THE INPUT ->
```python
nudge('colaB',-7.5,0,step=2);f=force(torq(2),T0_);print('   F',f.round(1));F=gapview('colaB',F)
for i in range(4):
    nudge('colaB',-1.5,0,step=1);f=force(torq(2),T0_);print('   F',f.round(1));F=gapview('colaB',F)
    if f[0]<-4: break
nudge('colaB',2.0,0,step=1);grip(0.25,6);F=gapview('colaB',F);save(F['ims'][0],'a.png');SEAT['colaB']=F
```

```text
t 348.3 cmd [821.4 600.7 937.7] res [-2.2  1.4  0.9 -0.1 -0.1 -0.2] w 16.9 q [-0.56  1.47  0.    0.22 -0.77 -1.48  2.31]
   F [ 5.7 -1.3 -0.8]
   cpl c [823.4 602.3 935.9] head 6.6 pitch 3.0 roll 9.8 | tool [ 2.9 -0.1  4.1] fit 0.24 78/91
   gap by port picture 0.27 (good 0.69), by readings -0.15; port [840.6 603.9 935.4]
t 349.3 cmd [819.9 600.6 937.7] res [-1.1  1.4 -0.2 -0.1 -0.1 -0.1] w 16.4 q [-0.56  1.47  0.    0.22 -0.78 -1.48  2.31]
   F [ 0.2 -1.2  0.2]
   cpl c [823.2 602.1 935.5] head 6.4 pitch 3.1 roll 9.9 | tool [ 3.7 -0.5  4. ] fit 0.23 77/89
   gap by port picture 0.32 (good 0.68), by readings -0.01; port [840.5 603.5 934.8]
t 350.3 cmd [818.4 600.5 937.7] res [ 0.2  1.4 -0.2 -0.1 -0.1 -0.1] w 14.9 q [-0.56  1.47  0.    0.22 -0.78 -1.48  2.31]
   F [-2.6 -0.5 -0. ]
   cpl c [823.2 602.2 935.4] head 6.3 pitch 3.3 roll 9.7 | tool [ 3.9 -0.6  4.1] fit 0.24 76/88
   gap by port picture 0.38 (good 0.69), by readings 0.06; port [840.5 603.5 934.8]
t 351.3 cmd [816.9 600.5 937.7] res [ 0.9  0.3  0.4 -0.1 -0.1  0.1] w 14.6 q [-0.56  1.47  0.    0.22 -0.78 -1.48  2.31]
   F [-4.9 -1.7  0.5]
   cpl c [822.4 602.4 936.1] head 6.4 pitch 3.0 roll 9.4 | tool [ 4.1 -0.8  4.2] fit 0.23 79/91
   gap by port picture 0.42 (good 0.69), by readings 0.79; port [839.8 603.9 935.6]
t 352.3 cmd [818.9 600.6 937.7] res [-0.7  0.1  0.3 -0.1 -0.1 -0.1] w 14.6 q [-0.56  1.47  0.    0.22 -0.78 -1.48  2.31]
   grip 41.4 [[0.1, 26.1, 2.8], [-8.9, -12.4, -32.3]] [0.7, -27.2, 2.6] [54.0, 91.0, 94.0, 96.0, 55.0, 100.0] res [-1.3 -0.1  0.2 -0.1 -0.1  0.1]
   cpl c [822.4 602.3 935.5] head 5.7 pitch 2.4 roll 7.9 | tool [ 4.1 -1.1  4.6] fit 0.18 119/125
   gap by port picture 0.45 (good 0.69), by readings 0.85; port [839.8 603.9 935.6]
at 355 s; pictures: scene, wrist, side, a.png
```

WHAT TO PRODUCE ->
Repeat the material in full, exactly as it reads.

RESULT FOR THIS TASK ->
```python
nudge('colaB',-7.5,0,step=2);f=force(torq(2),T0_);print('   F',f.round(1));F=gapview('colaB',F)
for i in range(4):
    nudge('colaB',-1.5,0,step=1);f=force(torq(2),T0_);print('   F',f.round(1));F=gapview('colaB',F)
    if f[0]<-4: break
nudge('colaB',2.0,0,step=1);grip(0.25,6);F=gapview('colaB',F);save(F['ims'][0],'a.png');SEAT['colaB']=F
```

```text
t 348.3 cmd [821.4 600.7 937.7] res [-2.2  1.4  0.9 -0.1 -0.1 -0.2] w 16.9 q [-0.56  1.47  0.    0.22 -0.77 -1.48  2.31]
   F [ 5.7 -1.3 -0.8]
   cpl c [823.4 602.3 935.9] head 6.6 pitch 3.0 roll 9.8 | tool [ 2.9 -0.1  4.1] fit 0.24 78/91
   gap by port picture 0.27 (good 0.69), by readings -0.15; port [840.6 603.9 935.4]
t 349.3 cmd [819.9 600.6 937.7] res [-1.1  1.4 -0.2 -0.1 -0.1 -0.1] w 16.4 q [-0.56  1.47  0.    0.22 -0.78 -1.48  2.31]
   F [ 0.2 -1.2  0.2]
   cpl c [823.2 602.1 935.5] head 6.4 pitch 3.1 roll 9.9 | tool [ 3.7 -0.5  4. ] fit 0.23 77/89
   gap by port picture 0.32 (good 0.68), by readings -0.01; port [840.5 603.5 934.8]
t 350.3 cmd [818.4 600.5 937.7] res [ 0.2  1.4 -0.2 -0.1 -0.1 -0.1] w 14.9 q [-0.56  1.47  0.    0.22 -0.78 -1.48  2.31]
   F [-2.6 -0.5 -0. ]
   cpl c [823.2 602.2 935.4] head 6.3 pitch 3.3 roll 9.7 | tool [ 3.9 -0.6  4.1] fit 0.24 76/88
   gap by port picture 0.38 (good 0.69), by readings 0.06; port [840.5 603.5 934.8]
t 351.3 cmd [816.9 600.5 937.7] res [ 0.9  0.3  0.4 -0.1 -0.1  0.1] w 14.6 q [-0.56  1.47  0.    0.22 -0.78 -1.48  2.31]
   F [-4.9 -1.7  0.5]
   cpl c [822.4 602.4 936.1] head 6.4 pitch 3.0 roll 9.4 | tool [ 4.1 -0.8  4.2] fit 0.23 79/91
   gap by port picture 0.42 (good 0.69), by readings 0.79; port [839.8 603.9 935.6]
t 352.3 cmd [818.9 600.6 937.7] res [-0.7  0.1  0.3 -0.1 -0.1 -0.1] w 14.6 q [-0.56  1.47  0.    0.22 -0.78 -1.48  2.31]
   grip 41.4 [[0.1, 26.1, 2.8], [-8.9, -12.4, -32.3]] [0.7, -27.2, 2.6] [54.0, 91.0, 94.0, 96.0, 55.0, 100.0] res [-1.3 -0.1  0.2 -0.1 -0.1  0.1]
   cpl c [822.4 602.3 935.5] head 5.7 pitch 2.4 roll 7.9 | tool [ 4.1 -1.1  4.6] fit 0.18 119/125
   gap by port picture 0.45 (good 0.69), by readings 0.85; port [839.8 603.9 935.6]
at 355 s; pictures: scene, wrist, side, a.png
```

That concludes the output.